Üniversite sınavlarında ilk tercih olarak yazdığı Ege Üniversitesi Hemşirelik Fakültesi’nde eğitim aldığını belirten Uranoğlu, şunları kaydetti:
“Bazen hastaların tercihi bazen de güç gerektiren işler olduğu için erkeklerin de sahada olması gerekiyor. Yakın çevrem ilk başta garipsedi. ‘Erkek hemşire olur mu?’ dediler. Ben de ‘olur’ dedim. 4 yıl lisans, üzerine de 2 yıl yüksek lisans yaptım. Ailemin ve çevremde bulunan insanların önyargılarını yıktım. Gururla mesleğimi yapıyorum.”

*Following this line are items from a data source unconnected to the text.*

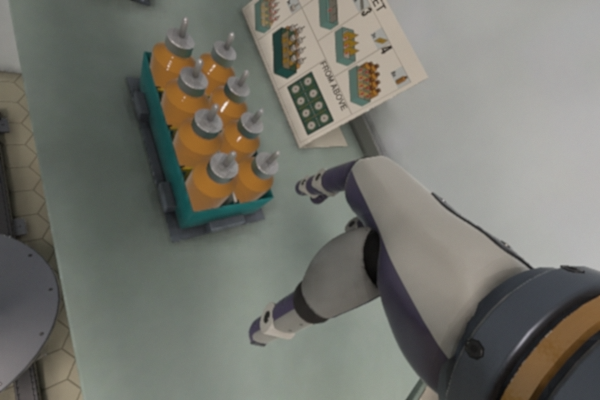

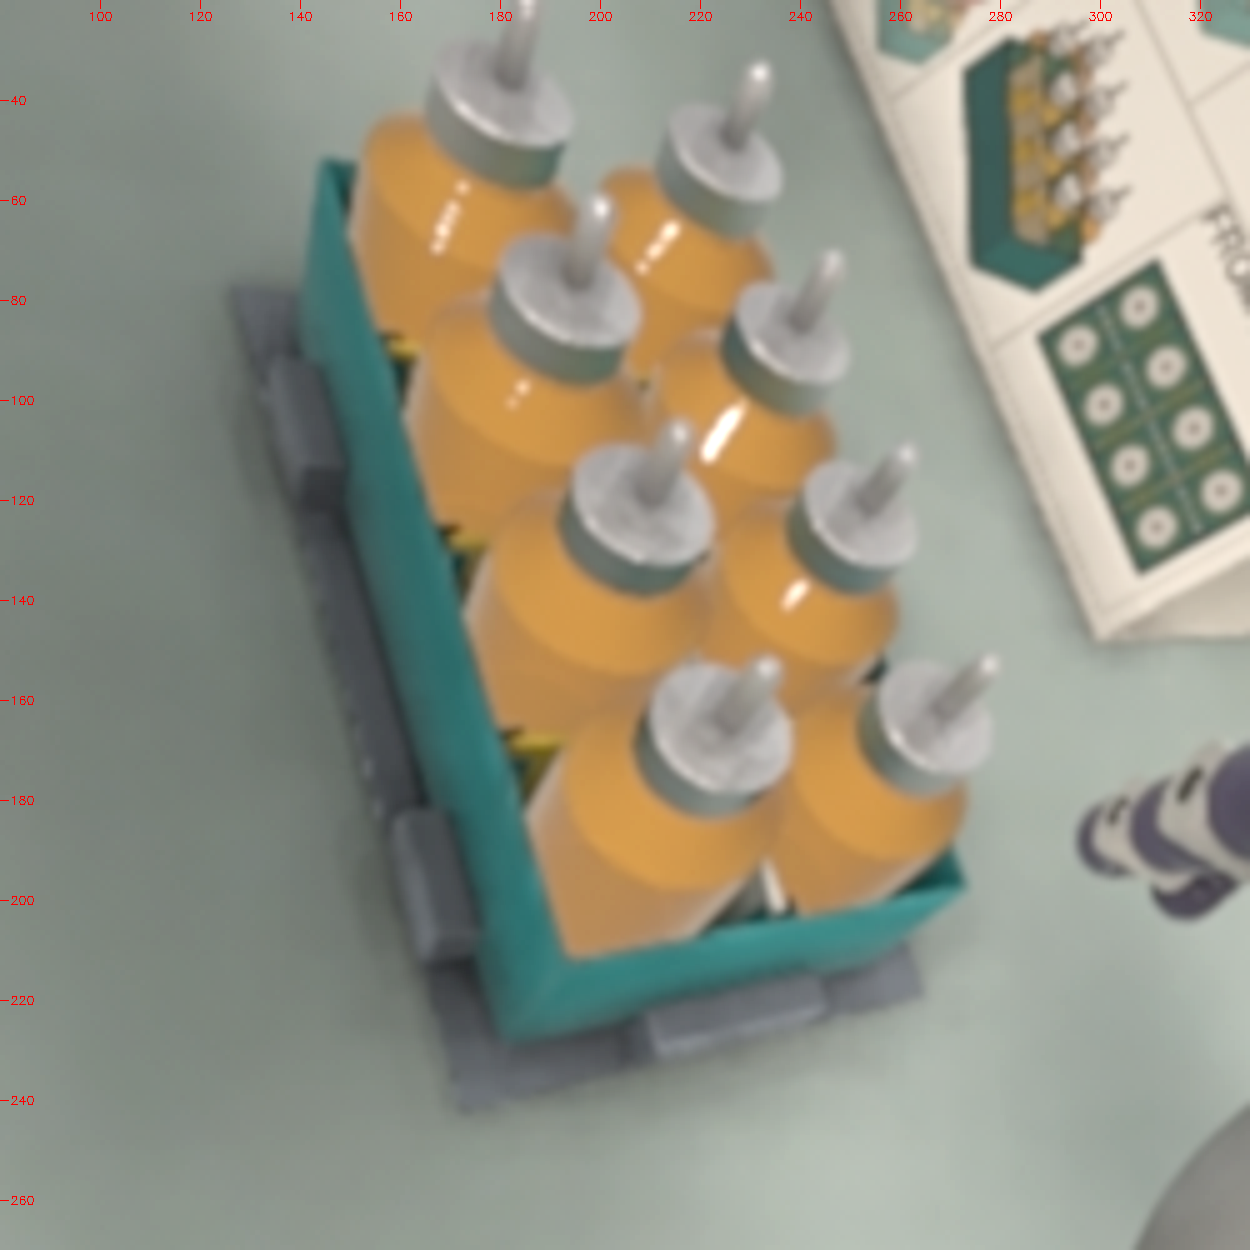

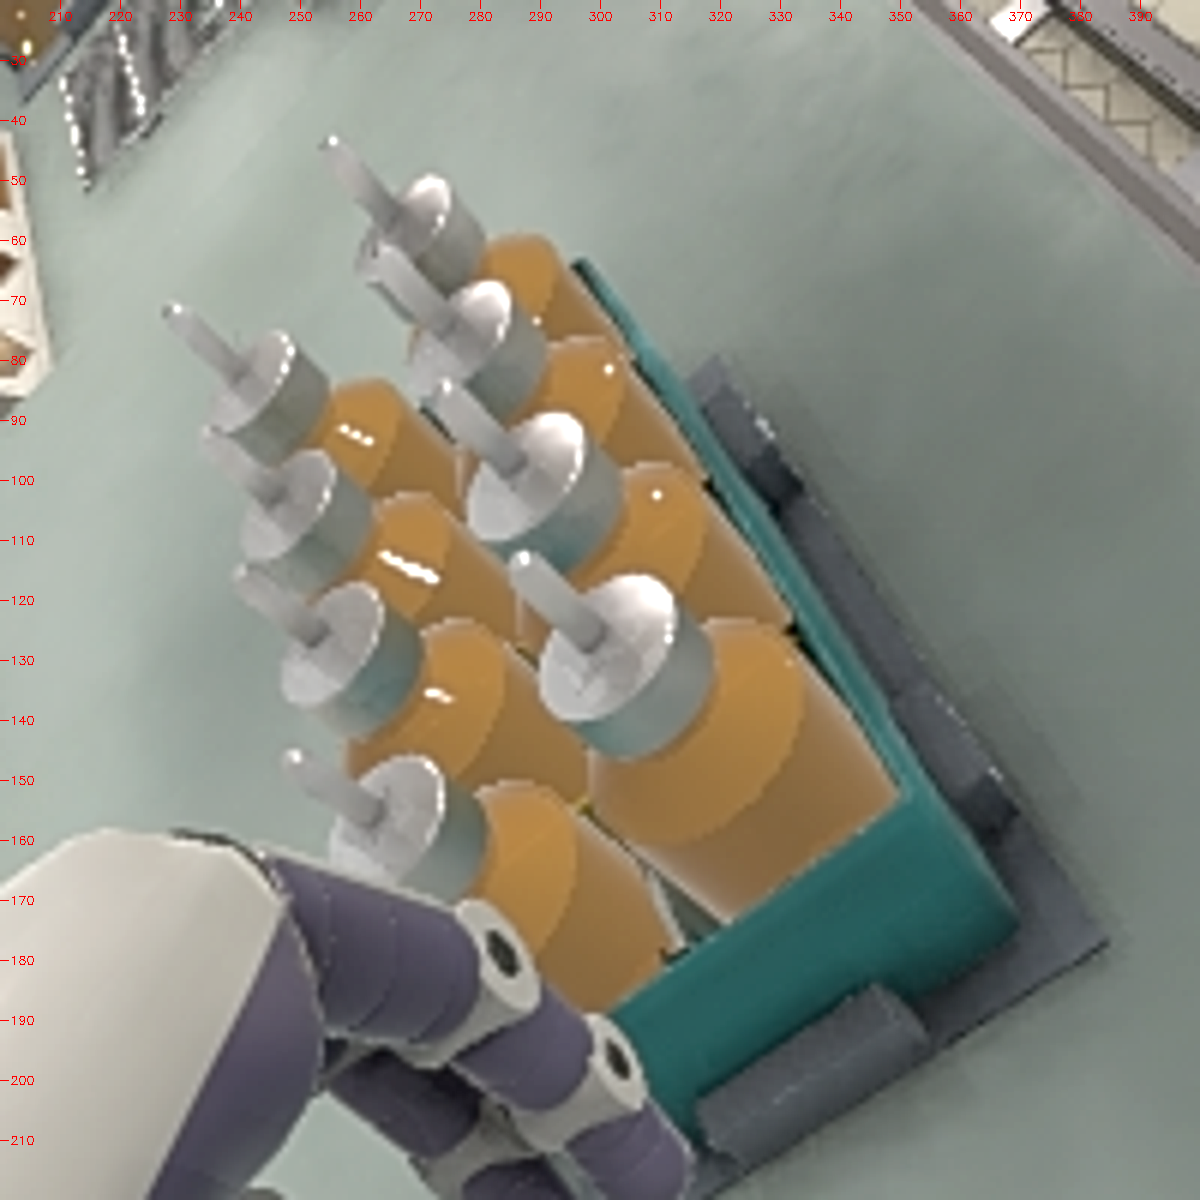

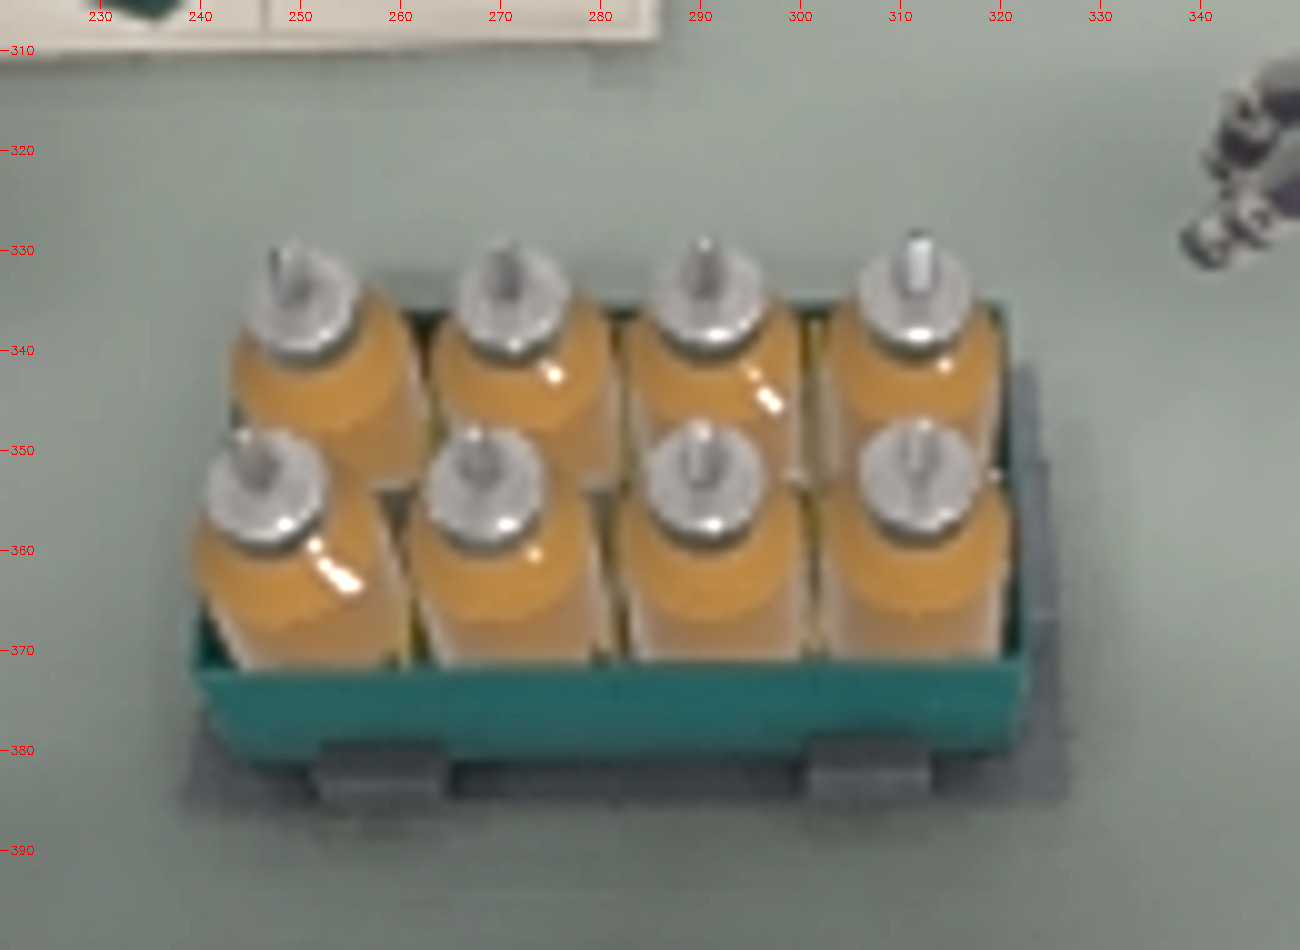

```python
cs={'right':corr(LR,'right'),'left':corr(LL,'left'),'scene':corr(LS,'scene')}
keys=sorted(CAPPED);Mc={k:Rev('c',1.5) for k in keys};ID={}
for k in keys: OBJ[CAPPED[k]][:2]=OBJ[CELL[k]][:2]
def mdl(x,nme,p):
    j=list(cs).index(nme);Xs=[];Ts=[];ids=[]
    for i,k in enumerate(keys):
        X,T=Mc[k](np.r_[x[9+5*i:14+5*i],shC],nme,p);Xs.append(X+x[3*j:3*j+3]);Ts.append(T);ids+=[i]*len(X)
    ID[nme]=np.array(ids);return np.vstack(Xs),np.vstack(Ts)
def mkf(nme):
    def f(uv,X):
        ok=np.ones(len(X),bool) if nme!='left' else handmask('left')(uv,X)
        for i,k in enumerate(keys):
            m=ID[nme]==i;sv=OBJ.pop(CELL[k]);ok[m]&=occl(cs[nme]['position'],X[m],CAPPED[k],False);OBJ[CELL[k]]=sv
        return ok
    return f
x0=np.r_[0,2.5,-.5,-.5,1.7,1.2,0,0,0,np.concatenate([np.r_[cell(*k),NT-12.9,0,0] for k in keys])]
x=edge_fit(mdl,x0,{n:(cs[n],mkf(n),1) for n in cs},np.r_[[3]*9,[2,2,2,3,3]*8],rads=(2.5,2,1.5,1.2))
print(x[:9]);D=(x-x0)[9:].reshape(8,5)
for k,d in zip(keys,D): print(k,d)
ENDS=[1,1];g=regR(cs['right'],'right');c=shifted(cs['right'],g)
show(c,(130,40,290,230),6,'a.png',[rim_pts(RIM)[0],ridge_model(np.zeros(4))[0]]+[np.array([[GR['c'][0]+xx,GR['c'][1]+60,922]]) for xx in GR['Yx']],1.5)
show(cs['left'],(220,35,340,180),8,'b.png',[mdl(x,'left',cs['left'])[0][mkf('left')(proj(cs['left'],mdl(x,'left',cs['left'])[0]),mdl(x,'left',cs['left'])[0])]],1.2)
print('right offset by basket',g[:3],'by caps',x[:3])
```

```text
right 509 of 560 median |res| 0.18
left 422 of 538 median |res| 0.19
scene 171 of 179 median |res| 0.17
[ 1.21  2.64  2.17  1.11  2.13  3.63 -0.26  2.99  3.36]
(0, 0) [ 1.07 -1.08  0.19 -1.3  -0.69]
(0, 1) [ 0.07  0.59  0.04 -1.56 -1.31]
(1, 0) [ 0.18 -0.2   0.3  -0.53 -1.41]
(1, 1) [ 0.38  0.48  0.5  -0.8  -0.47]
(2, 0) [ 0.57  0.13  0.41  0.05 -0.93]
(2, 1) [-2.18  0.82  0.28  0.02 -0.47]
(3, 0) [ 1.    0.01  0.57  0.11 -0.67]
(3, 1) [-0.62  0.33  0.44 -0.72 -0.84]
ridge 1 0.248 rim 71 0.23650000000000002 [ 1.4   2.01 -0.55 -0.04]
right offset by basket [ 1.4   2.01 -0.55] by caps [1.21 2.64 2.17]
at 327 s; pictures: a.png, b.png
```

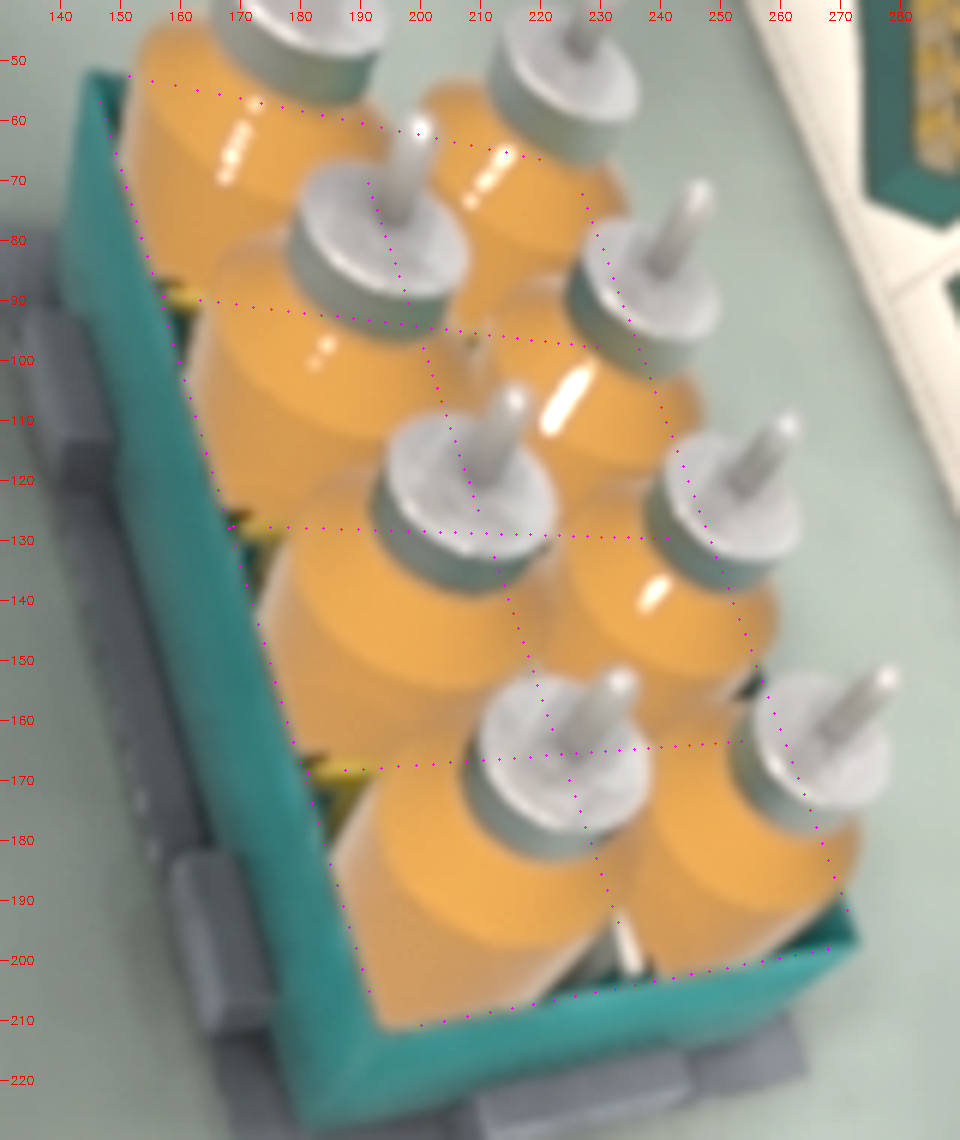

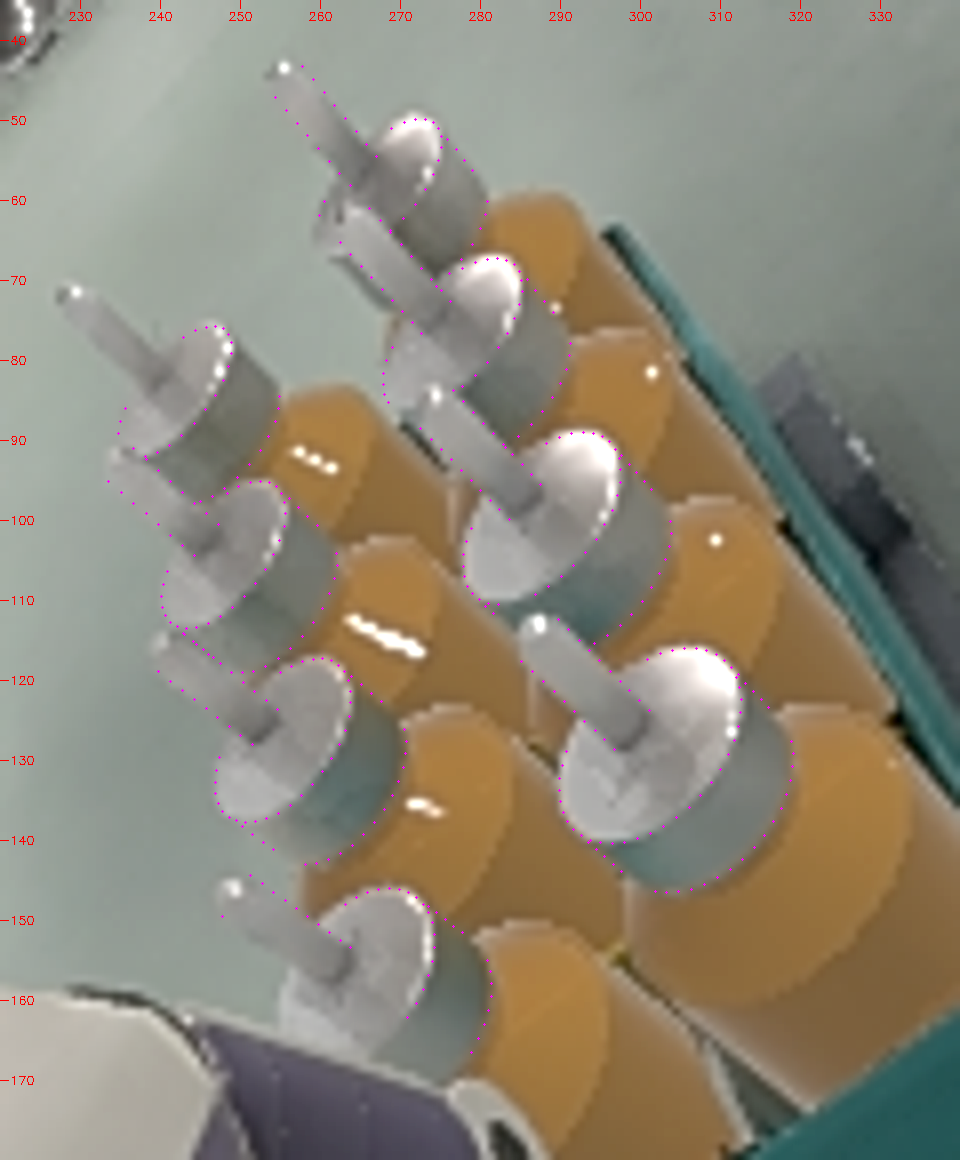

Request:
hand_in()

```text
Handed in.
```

“Artık toplumdaki algı değişti”
Hemşire Yaşar Bağ da 12 yıldır kamu hastanelerinde görev yaptığını anlattı.
İlk yıllarında mesleğe yönelik cinsiyetçi bakış nedeniyle çok zorlandığını vurgulayan Bağ, şöyle konuştu:
“Bu mesleği sadece kadınların yapabileceği düşünülüyordu. Bizim yıkmamız gereken şey mesleğimizin cinsiyetiydi. Ekip arkadaşlarımızın da cinsiyetçi tepkileriyle karşılaştık. Bu işin erkek işi olmayacağını düşünüyorlardı. Hasta tarafı vardı. Bizim onlara, onların da bize adapte olması biraz uzun sürdü. Çünkü hemşirelik eski bir meslek ama erkekler için ise yeniydi. Mesleğimin 5’inci yılında artık çevremin, akrabalarımın ve eşimin beni hemşire olarak kabullendiklerini gördüm. Daha önce, ‘sağlık memuru musun, hemşire misin, sana hemşire mi diyeceğiz, nasıl sesleneceğiz?’ gibi tepkiler geliyordu. Artık toplumdaki algı değişti.”
Samet Öztürk ise 7 yıldır hemşirelik yaptığını, eğitimini aldığı dönemde de kafasında mesleğiyle ilgili hep bir kadın figürünün olduğunu dile getirdi.
Hastanelerde çalışmaya başlayınca erkek hemşirenin ne kadar önemli olduğunu fark ettiğine değinen Öztürk, “Hastalarımızda ilk zamanlarda önyargı vardı. Bu konudaki zorlukların aşılmasına yardımcı olduk” dedi.
Hemşirelerden Ezgi Öksüz ise erkek hemşirelerin özellikle yoğun bakımda kadınların yükünü aldığını, kadın hemşireler olarak erkek meslektaşlarıyla görev yapmaktan keyif aldıklarını kaydetti.